The .22 Magnum for Self-Defense, American Rifleman, 5/24/13, with test results

Discussion in 'Self Defense Tactics & Weapons' started by mjp28, Jun 2, 2013.

  1. mjp28

    mjp28 Well-Known Member

    Dec 17, 2011
    anytown, OHIO
    The .22 Magnum for Self-Defense, American Rifleman, 5/24/13, with test results

    (This is a great article in this month's AR magazine, even comparing the .22MAG with the 9MM and .45ACP...interesting results!)

    Due to its light recoil, even a novice shooter can deliver six accurate shots in seconds from a lightweight, .22 WMR revolver.
    By Richard Mann

    A practical personal protection plan should include a handgun, but that handgun should, without question, be one you’re comfortable with. As you become more experienced you’ll have the opportunity to further evaluate the situation and trade-up as your comfort and skill levels increase. For some, a .22 Winchester Magnum Rimfire (WMR) might be the best place to start. It’s also affordable, readily available and relatively easy to shoot.

    The .22 WMR is just one of many cartridges that comes in handguns sized for personal protection or concealed carry. A compact and light handgun like Ruger’s new 16-ounce LCR is a perfect example of a carry-size .22 WMR revolver. For those who want to carry the smallest handgun possible, North American Arms’ less-than-6-ounces Mini-Revolvers, with 1-inch barrels, are about as small as small gets.......CONTINUED IN LINK......

    (Oh the Ruger LCR WMR is a beautiful gun, now a NA with a 1" barrel, well might pass unless you really want something tiny!)
    Last edited: Jun 2, 2013
  2. mjp28

    mjp28 Well-Known Member

    Dec 17, 2011
    anytown, OHIO
    Way back at my old house I did my own tests, got my 55 gal. drum we burned in and got out a bunch of ammo and guns to try out.

    .22 .22MAG .25 .38 pistols and my .22 Win 290 rifle and 20 ga shotgun.

    Well ammo does make a difference of course, kind of fun shooting a 20 ga "pumpkin ball", 00, and FMJ vs hollow points, birdshot and whatever else was around.

    I was really impressed with the .22MAG and not impressed with a little .25 auto. Brand new cheap little piece of Italian made junk jammed on shot #1, scratch that for a defensive weapon.

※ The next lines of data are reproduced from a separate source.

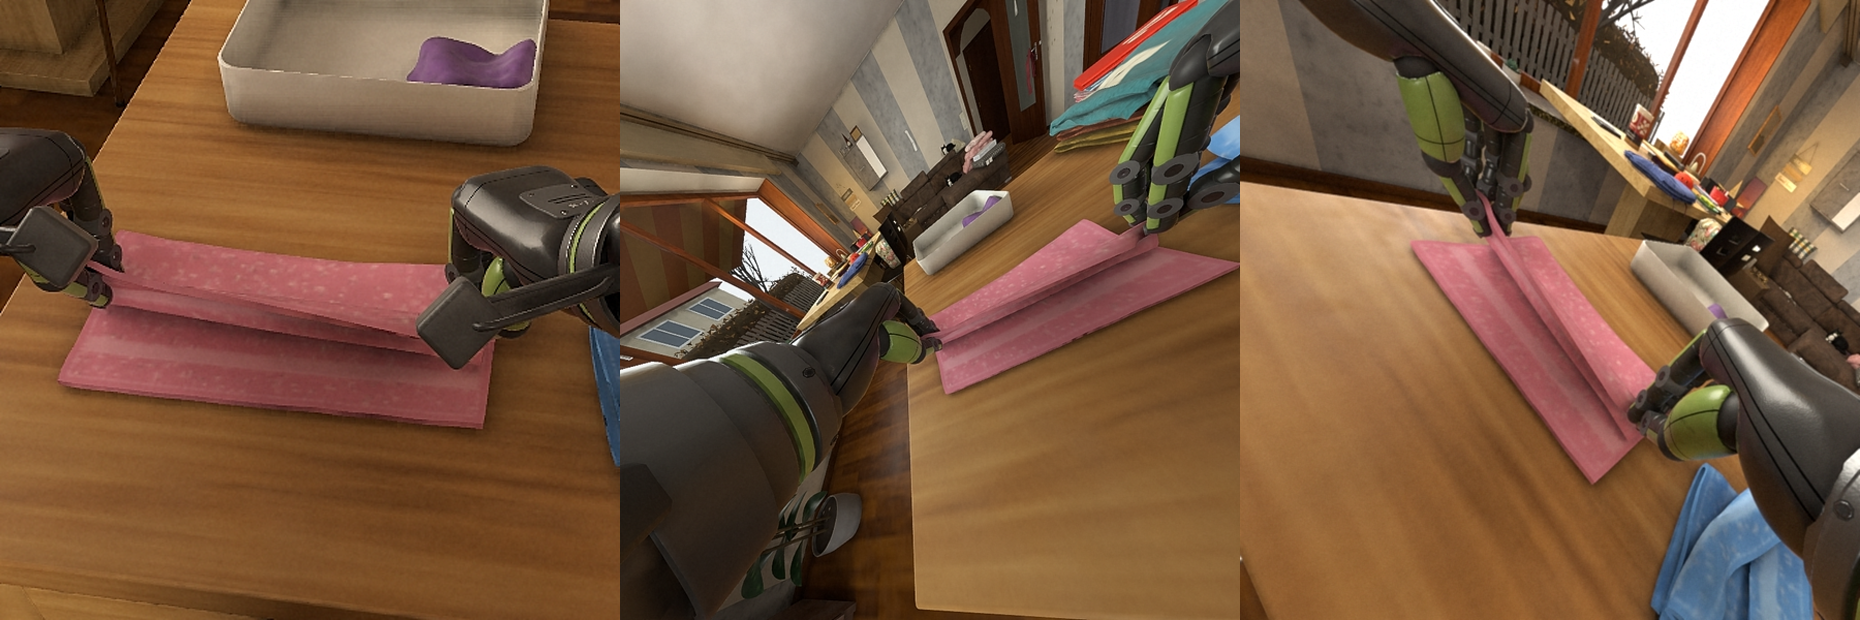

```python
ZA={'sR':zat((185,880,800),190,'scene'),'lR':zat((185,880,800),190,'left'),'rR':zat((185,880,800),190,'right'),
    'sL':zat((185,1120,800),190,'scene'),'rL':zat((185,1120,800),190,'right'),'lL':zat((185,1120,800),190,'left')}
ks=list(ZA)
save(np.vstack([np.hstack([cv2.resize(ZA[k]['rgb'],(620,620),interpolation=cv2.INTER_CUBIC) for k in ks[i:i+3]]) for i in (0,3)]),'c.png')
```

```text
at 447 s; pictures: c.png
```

    Loved my first gun I ever bought a Winchester 290 .22 21S/17L/15LR as fast as you can pull the never forget your first. :D

    Oh those were fun years, shooting in your backyard anytime you wanted. :)

  3. flboots

    flboots Well-Known Member

    Aug 21, 2012
    Northeast Florida
    This is a good informative article. One thing I don't agree with in the article, was the statement that unlike hunters that shoot to kill, people try to wound to stop the BG. I was taught "Never pull a gun unless your going to shoot. If you shoot, shoot to kill." I have passed this down to my son. Also treat every gun as loaded. Pulling a gun should be the last resort.
  4. Iron Eagle

    Iron Eagle Well-Known Member

    Feb 17, 2012
    A dead intruder can't return to your house to try again- AS LONG AS YOU ARE WITHIN YOUR RIGHTS TO USE A PARTICULAR LEVEL OF FORCE. If you have to end a life, part of the fallout is having to live with that choice, not to mention all of the legal ramifications.
  5. mjp28

    mjp28 Well-Known Member

    Dec 17, 2011
    anytown, OHIO
    I agree unless it's a really unusual situation. Think fast you might have one chance. (like a stumbling drunk who is unarmed, etc,) don't fire unless you have no other choice, if you do be prepared to do "what's necessary", even drop the BG cold.

    When I showed people my guns that never shot I had my cardinal rules:

    1. Most important TREAT EVERY GUN AS IF IT'S LOADED, no matter what.
    2. Never point it at anything unless it's your target.
    3. NEVER pull the trigger unless you want that gun to fire.
    4. Maybe as important as #1, NEVER pull out a gun unless you're ready and able to fire it! If you pull it you've just escallated the situation....the other guy might just pull his gun and fire or charge you.

    When/if possible run away!

    And the article did say just having a pulled gun may cause the BG to take off running -but- that's not a 100% guarantee!
    Last edited: Jun 3, 2013
  6. carver

    carver Moderator Supporting Member

    I bought my wife a Taurus PT22 because she is very recoil sensitive, but she's not strong enough to pull the trigger on these little .22s. The Ruger LCR trigger is no better. I have an old SA/DA Taurus .22LR revolver that she has no problems with. I might look into the Taurus ULTRA-LITE Model 941 .22 mag. And it's only $500. Just because these little guns are light weight, and small, does not mean that handicapped people, or small people, can handle/shoot them.